En la ficha, evidentemente, no sólo se anotaba el curriculum vitae. Se incluía toda la información referente a los actos y las palabras incorrectas del individuo, su comportamiento político y moral en todos los movimientos pasados, los informes ideológicos y las autocríticas que la propia persona había escrito, así como las conclusiones y evaluaciones que realizaba la organización del Partido de la entidad. Esas fichas estaban guardadas en los archivos que custodiaba el personal confidencial especializado. Pasaban de una entidad de trabajo a otra siguiendo al individuo, pero el interesado nunca podía estar al corriente del contenido, durante toda su vida.

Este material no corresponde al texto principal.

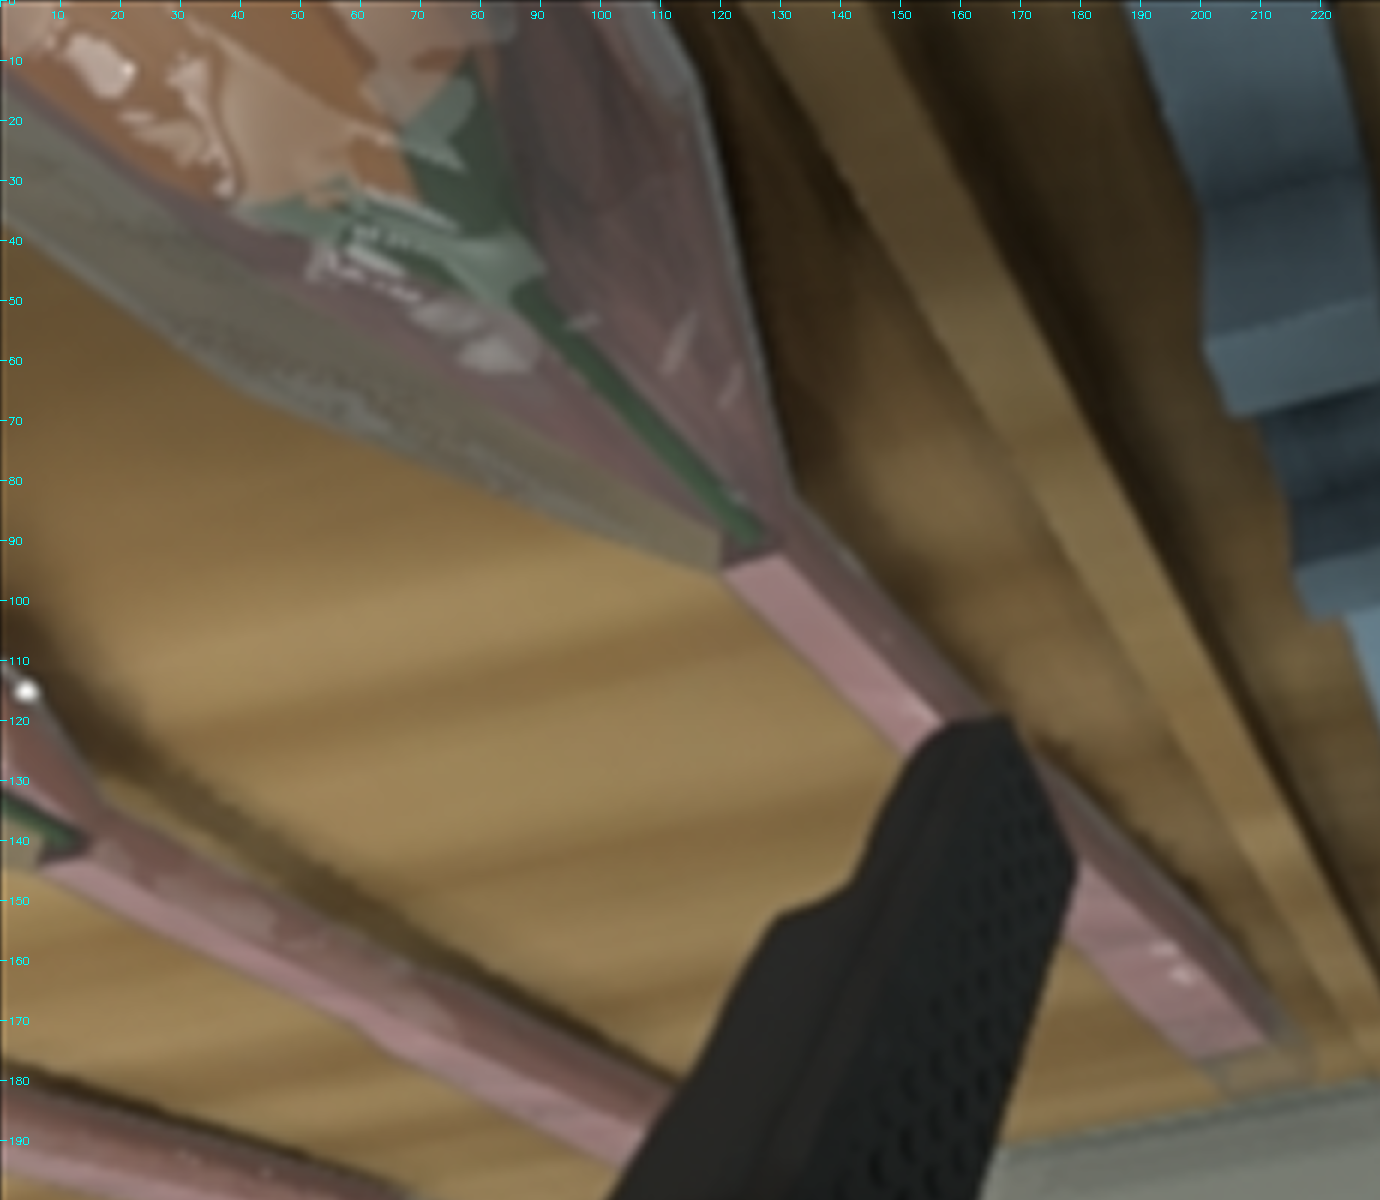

Otro ejemplo: la acción de estudiar no correspondía en absoluto a la definición del diccionario, es decir, adquirir conocimientos o aprender cosas. No, ese estudio tenía la función específica de eliminar todas las ideas que no correspondieran a la ideología que había fijado el Partido en aquella época, erradicar cualquier motivación individual, aunque fuera un pensamiento sencillo, que no concordara con las normas que había fijado el Partido; era lo que se denominaba «luchar a muerte contra cualquier pensamiento egoísta». ¡No bromeaban! La palabra «egoísmo», cuando se unía a un individuo, adquiría el sentido de crimen de orden psicológico y debían destruirlo sin remilgos. Las «escuelas de los funcionarios del 7 de mayo» -escuelas sin parangón ni en China ni fuera de China, antes o ahora, a las que se iba a la fuerza, se estuviera inscrito o no, y de las que no se podía salir- eran el castigo de los que habían recibido algo de educación, todos los que eran cultos y capaces de pensar. El pensamiento quedaba coartado por una vigilancia mutua y el trabajo físico extremadamente pesado. El único pensamiento que el Partido autorizaba era el del Líder Supremo. En aquel momento a cualquier persona, ya fuera funcionario del Partido o simple empleado de un organismo del Estado, si se le mandaba que se «instalara en el campo» con los miembros de su familia en una «escuela de funcionarios», no podía negarse. La «escuela de funcionarios» era como la entidad de trabajo: fijaba las raciones de cada individuo, su empadronamiento y la libertad de tener actividades exteriores. Por lo tanto, era imposible hacer novillos como los niños, y, de todos modos, ¿adonde se podía huir?